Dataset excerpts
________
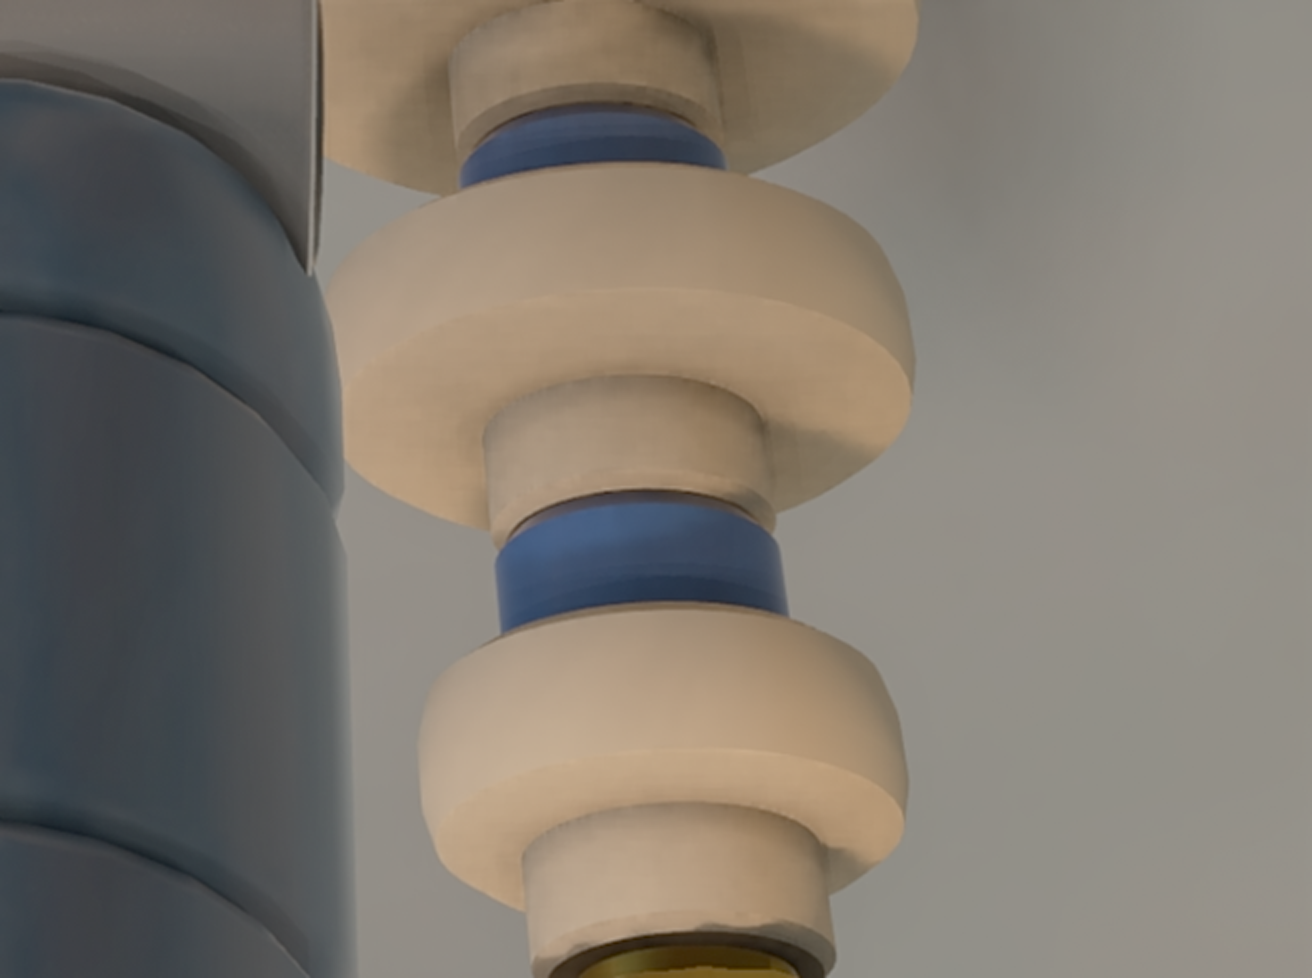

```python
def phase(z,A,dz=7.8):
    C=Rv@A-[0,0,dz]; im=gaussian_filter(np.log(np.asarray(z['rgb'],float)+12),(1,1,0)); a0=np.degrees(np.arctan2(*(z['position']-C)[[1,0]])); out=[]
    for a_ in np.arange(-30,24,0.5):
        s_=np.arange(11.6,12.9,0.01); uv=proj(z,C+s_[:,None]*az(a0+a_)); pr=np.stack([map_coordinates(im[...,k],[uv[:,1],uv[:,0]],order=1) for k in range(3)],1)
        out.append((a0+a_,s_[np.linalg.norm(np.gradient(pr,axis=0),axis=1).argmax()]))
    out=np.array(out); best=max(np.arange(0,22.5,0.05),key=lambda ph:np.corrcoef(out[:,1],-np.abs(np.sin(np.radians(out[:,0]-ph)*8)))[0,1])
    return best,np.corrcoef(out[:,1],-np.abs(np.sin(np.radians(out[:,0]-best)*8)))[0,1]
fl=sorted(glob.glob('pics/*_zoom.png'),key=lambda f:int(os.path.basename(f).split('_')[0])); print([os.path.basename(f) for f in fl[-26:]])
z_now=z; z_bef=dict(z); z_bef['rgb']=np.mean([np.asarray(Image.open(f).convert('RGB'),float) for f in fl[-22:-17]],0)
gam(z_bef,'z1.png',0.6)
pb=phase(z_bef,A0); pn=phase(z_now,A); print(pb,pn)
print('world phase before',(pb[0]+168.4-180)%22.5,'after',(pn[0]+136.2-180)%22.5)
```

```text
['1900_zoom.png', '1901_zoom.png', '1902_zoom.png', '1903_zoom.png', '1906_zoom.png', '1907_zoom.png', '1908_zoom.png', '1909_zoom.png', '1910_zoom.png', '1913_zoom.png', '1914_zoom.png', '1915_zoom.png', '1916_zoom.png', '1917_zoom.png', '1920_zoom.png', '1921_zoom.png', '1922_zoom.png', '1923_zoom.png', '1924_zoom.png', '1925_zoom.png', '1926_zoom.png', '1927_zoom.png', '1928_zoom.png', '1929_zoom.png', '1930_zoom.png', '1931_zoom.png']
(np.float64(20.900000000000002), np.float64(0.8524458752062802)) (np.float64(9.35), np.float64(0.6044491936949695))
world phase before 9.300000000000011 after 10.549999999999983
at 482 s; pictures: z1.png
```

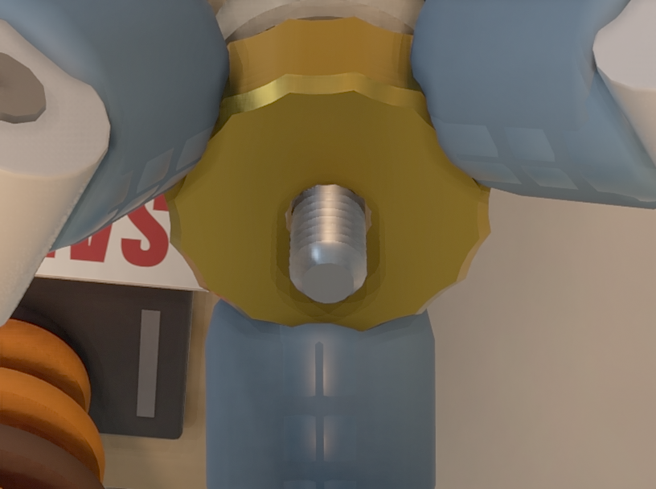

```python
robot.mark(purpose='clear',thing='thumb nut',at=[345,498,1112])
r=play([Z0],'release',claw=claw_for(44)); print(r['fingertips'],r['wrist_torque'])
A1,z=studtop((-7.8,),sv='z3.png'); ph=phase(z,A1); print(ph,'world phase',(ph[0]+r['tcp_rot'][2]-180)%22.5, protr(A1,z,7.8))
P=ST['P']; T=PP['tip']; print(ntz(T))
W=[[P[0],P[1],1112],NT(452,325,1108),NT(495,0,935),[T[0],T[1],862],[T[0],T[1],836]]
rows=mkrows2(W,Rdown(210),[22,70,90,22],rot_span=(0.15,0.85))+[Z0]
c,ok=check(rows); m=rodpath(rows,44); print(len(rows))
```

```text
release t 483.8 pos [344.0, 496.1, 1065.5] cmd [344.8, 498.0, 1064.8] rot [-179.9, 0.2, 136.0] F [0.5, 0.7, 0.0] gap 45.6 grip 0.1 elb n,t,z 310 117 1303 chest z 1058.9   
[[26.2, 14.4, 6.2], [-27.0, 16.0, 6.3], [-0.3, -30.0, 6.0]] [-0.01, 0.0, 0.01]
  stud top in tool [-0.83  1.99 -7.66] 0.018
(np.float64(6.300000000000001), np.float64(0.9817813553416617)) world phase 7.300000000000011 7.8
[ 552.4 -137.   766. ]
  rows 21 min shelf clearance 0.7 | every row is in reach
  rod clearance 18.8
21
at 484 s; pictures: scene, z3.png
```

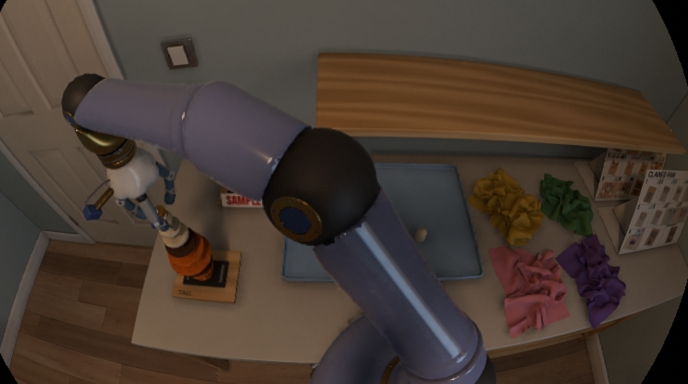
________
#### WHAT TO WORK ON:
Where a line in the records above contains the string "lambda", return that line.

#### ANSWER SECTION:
    out=np.array(out); best=max(np.arange(0,22.5,0.05),key=lambda ph:np.corrcoef(out[:,1],-np.abs(np.sin(np.radians(out[:,0]-ph)*8)))[0,1])
fl=sorted(glob.glob('pics/*_zoom.png'),key=lambda f:int(os.path.basename(f).split('_')[0])); print([os.path.basename(f) for f in fl[-26:]])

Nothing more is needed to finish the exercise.